図6は同じ個々のバーコードの若干の重複がある場合でさえ、バーコードのセットは独特のバーコード1つの包含によって区別することができることを明らかにしている。
5’及び3’のセットのそれぞれについての必要とされるコード空間(独特のバーコードの数)が決定されなければならない。バーコードは十分に独特なので配列決定誤差の存在でそれらを区別することができなければならない、すなわち、少数の呼び間違えた塩基の事象にて1つのバーコードが別のバーコードに変換されるべきではない。
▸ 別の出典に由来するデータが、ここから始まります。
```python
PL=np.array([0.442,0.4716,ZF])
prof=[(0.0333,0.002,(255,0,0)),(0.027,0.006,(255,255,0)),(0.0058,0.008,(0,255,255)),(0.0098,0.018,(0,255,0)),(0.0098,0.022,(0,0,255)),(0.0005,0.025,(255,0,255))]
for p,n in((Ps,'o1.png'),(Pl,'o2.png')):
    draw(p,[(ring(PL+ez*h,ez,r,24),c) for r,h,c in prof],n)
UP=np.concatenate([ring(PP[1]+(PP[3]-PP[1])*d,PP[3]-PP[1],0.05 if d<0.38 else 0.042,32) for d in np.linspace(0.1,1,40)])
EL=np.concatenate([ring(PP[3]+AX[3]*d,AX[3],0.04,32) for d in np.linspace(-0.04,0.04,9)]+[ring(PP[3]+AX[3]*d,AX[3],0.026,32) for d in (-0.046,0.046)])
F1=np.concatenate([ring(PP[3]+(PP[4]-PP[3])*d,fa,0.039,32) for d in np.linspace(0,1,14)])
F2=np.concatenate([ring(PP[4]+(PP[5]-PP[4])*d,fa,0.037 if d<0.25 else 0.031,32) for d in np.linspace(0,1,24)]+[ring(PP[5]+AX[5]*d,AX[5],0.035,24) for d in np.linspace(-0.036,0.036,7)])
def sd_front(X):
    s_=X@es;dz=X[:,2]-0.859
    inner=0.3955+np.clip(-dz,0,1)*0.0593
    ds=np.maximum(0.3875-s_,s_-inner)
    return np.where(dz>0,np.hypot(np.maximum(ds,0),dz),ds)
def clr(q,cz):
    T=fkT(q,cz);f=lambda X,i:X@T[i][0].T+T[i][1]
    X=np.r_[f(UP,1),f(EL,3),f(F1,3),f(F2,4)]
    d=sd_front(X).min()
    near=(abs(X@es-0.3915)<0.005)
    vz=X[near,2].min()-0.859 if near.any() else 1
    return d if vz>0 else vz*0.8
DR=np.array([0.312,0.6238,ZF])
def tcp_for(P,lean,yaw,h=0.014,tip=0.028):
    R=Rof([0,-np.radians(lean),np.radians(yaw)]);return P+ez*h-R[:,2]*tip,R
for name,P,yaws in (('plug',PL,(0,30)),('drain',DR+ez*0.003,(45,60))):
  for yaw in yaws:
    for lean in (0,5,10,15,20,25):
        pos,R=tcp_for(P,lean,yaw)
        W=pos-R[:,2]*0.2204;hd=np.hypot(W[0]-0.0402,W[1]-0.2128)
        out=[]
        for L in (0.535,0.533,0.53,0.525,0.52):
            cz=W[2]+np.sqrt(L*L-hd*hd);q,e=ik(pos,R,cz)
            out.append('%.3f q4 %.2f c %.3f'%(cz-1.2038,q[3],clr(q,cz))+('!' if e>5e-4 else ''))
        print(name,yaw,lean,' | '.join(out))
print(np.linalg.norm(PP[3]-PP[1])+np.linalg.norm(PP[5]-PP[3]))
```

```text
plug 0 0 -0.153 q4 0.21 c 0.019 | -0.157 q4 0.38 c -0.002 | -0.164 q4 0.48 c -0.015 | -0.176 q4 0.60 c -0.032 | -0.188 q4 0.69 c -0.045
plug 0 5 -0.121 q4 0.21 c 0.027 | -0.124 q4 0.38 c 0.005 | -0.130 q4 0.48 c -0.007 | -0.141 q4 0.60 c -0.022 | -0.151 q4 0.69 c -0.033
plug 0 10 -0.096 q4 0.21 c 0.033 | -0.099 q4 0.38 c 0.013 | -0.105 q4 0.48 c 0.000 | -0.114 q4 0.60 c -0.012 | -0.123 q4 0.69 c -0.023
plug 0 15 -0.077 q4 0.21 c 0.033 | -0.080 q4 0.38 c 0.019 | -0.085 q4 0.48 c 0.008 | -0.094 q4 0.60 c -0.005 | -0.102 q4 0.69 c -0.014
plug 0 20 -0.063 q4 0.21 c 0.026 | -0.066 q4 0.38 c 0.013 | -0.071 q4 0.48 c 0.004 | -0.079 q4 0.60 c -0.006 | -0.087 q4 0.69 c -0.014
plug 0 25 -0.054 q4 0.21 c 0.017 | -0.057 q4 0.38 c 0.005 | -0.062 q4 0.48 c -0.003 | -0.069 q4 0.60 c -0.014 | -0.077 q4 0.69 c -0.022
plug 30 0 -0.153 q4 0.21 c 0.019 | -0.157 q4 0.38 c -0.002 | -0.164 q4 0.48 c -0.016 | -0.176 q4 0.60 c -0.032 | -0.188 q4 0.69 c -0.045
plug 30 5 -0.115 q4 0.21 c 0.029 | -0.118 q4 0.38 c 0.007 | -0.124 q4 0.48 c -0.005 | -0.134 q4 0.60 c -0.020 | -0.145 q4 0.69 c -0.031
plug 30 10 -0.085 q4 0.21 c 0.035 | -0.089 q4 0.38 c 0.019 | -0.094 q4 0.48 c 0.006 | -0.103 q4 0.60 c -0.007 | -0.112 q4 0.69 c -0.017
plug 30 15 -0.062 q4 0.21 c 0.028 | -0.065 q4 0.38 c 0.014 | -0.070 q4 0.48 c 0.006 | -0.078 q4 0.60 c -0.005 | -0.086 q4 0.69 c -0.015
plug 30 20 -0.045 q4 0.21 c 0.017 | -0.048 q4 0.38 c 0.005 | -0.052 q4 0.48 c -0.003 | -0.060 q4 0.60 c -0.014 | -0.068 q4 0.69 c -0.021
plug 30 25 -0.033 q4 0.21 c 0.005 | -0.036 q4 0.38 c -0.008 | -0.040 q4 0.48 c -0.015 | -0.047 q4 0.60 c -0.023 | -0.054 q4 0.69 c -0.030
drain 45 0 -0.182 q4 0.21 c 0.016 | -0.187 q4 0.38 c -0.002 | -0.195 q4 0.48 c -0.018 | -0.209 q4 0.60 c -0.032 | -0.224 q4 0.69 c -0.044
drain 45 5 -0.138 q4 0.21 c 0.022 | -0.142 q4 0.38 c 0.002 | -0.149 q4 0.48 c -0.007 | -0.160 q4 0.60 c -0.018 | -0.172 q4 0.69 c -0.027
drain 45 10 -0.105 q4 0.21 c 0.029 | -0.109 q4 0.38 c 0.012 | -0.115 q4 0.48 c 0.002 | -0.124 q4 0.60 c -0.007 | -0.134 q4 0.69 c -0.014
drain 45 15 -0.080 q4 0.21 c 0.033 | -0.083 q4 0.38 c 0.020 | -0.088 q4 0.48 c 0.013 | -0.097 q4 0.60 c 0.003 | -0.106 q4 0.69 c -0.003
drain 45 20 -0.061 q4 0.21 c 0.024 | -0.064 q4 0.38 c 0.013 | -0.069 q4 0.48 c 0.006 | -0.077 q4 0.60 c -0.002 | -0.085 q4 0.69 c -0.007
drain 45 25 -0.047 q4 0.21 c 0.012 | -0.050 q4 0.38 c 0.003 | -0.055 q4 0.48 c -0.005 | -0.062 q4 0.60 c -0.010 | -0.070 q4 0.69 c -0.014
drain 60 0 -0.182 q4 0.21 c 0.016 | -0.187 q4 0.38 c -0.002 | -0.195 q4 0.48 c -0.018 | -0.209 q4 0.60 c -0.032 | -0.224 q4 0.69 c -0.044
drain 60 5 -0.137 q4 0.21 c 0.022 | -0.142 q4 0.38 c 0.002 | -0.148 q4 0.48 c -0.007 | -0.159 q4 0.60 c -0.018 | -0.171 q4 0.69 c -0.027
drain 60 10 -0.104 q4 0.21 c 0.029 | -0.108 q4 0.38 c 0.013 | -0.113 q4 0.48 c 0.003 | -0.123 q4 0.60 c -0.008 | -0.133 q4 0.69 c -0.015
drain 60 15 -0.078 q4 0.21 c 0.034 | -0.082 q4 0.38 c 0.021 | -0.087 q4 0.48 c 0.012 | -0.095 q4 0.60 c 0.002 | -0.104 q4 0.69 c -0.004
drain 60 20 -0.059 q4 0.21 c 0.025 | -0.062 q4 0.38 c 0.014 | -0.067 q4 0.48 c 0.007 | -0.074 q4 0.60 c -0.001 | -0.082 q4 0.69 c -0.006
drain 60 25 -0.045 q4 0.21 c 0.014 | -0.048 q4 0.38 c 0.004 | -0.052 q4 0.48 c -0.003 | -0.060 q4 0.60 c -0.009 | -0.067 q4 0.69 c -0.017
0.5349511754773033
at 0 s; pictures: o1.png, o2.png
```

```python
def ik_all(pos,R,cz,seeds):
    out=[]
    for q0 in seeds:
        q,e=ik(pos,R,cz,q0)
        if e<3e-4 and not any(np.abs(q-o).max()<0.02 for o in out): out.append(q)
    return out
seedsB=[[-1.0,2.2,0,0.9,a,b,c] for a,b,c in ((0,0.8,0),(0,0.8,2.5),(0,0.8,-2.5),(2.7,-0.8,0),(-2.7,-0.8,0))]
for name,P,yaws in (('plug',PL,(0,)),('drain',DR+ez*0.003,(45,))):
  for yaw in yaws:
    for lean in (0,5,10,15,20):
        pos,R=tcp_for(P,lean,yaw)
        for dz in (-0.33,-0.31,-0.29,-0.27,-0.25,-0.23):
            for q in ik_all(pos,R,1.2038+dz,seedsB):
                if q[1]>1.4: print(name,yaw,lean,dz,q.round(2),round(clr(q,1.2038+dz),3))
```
バーコードのセットの確立は、配列決定誤差がバーコード間の曖昧さを作り出し得る事例を解決するのに役立つであろう。
代替の一実施形態は、それには鋳型切り替えが関与するという点で上述のバーコーディングのスキームに類似するが、この場合、5’バーコードビーズセットは図7で示されるように異なる組成を有する。このことは、mRNA転写産物から完全に逆転写されているcDNAの各末端にバーコードを組み込む「鋳型切り替え」のバーコーディングスキームには複数のアプローチがあることを実証している。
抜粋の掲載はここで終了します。